It is a pity that candor should compel one to seem to spoil this fine Roman sentiment by quoting Roman practice. But we cannot cover up history; and we are the less willing to do so, because we are about to cite transactions that will prove the great wrongs suffered by Ostrea, for so these Romans called our oyster. The chroniclers tell that

the Emperor Vitellius could eat a thousand of these bivalves at a meal. What vitals must this Vitellius have had! Who would dare undertake to victual such a glutton as that? It is said of that gentle wag, Charles Lamb, that, on a certain occasion, the omnibus in which he rode was stopped by a man, who poked in his head and bluffly asked, "All full in there?" To which Lamb meekly made response, "I don't know how it is with the rest-but that last piece of oyster-pie did the business for me!" But this Vitellius was not so easily done

FIG. 9.-FRAGMENT OF THE TONGUE-FILE, OR Lingual RIBBON, OF THE WHELK (Buccinum undatum), MAGNIFIED.

for as that comes to. Having engulfed his fill of these ostrean innocents, this royal gourmand would open the sluice-gate of his kingly maw, and cause a slave to tickle the fauces with a peacock's feather. This, acting as an elevator, effected a full discharge of the beastly cargo of that carnal vessel. This done, that ostreaceous appetite would load up afresh. Would not the evertible stomach of a starfish have been an inestimable blessing to that imperial beast ?

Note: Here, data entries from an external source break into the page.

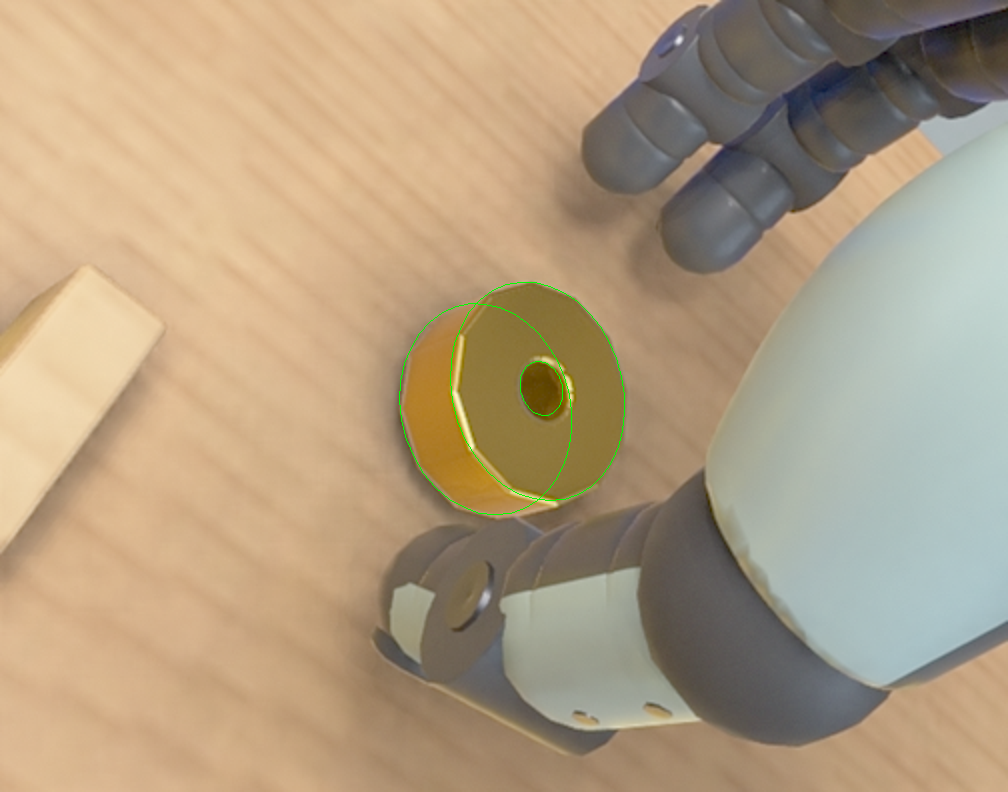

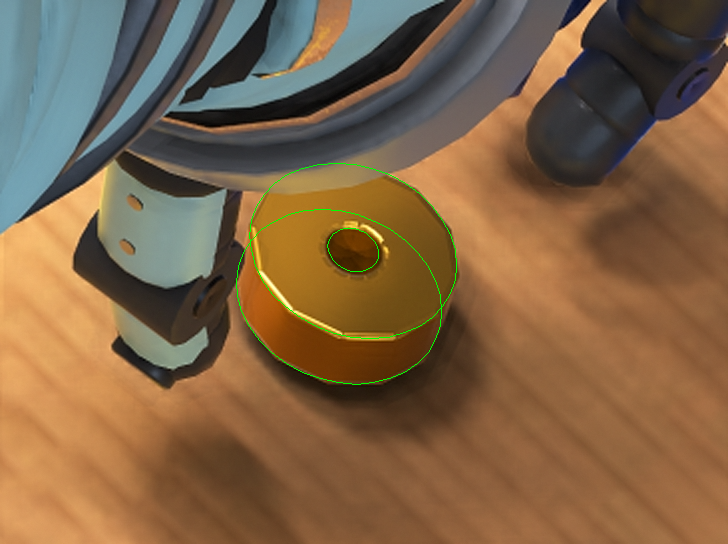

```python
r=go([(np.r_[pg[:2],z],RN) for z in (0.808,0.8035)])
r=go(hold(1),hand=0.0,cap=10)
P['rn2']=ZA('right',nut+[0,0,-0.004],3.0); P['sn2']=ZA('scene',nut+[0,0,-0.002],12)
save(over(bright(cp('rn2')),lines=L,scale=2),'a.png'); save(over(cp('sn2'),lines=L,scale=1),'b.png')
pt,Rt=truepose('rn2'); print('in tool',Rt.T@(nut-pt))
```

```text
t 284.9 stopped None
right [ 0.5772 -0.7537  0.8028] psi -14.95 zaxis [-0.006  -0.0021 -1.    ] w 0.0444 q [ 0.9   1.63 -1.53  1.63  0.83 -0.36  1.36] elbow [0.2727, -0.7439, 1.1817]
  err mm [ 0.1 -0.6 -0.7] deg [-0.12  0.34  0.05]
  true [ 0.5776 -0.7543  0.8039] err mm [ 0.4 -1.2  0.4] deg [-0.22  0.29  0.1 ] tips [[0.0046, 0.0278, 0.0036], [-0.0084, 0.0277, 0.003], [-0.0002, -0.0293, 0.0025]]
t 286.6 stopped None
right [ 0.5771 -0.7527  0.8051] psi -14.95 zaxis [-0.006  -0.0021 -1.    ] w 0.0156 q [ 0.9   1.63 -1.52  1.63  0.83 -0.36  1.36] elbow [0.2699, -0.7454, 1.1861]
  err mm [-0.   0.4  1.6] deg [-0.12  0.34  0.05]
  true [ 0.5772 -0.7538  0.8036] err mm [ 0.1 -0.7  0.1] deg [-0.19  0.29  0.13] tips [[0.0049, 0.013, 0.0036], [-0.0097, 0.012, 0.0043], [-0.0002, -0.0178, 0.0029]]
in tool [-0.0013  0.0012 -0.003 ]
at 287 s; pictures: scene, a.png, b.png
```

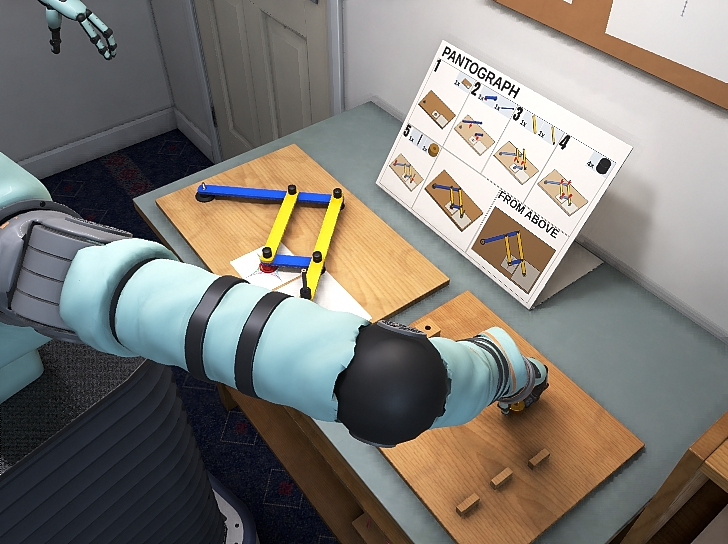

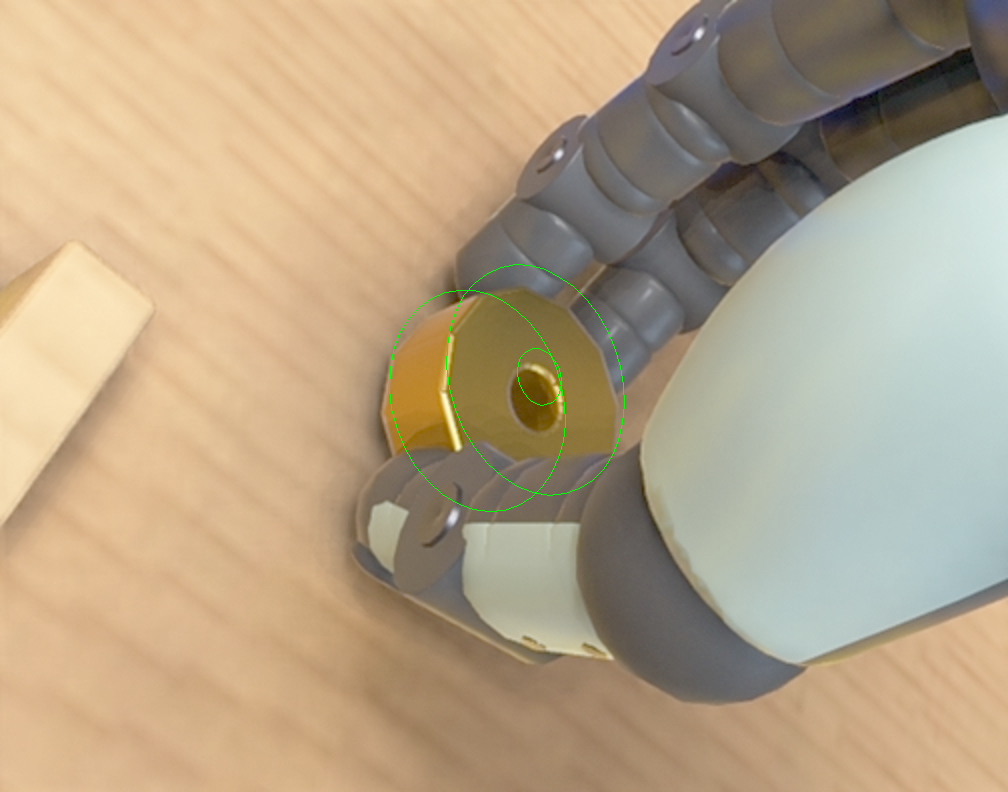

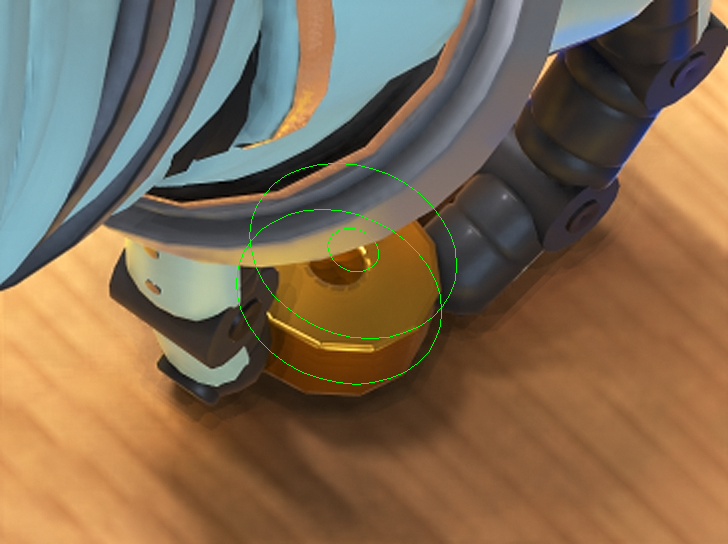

DIETETICS OF THE OYSTER.—Are oysters good to eat? Said Montaigne, "To be subject to colic, or deny one's self oysters, presents two evils to choose from." This is very fine for Montaigne, but it is a libel for all that. Besides, he was a sickly man at best of times. Says Reveille-Paris: "There is no alimentary substance, not even excepting bread, which does not produce indigestion under given circumstances, but oysters never. We may eat them to-day, to-morrow, eat them always, and in profusion, without fear of indigestion." It is said that the first Napoleon always ate oysters on the eve of his great battles, if they could be got. Says Figuier: "The oyster may thus be said to be the palm and glory of the table. It is considered the very perfec tion of digestive aliment. . . . The small proportion of nutritive matter explains the extreme digestibility of the oyster." It "is nothing more than water slightly gelatinized." But, if we would have authority the most recent, and thoroughly trustworthy, let us go to that little book in the "International Scientific Series," "Foods," by Edward Smith, M. D. Here we have the dictum of the physiologist: "The oyster is not a food of high nutritive value, but is nevertheless useful to the sick, while its delicacy of flavor leads to its selection when other foods are rejected. The more usual mode is to eat it when uncooked; and it is very doubtful whether cooking increases its digestibility. It is, however, possible that the flavor of scalloped may be preferred to that of the raw oysters, or that the vinegar which is usually eaten with the latter may be disliked, or may disagree with the stomach, but, with

such exceptions, the usual method of eating them raw is to be preferred" (page 116).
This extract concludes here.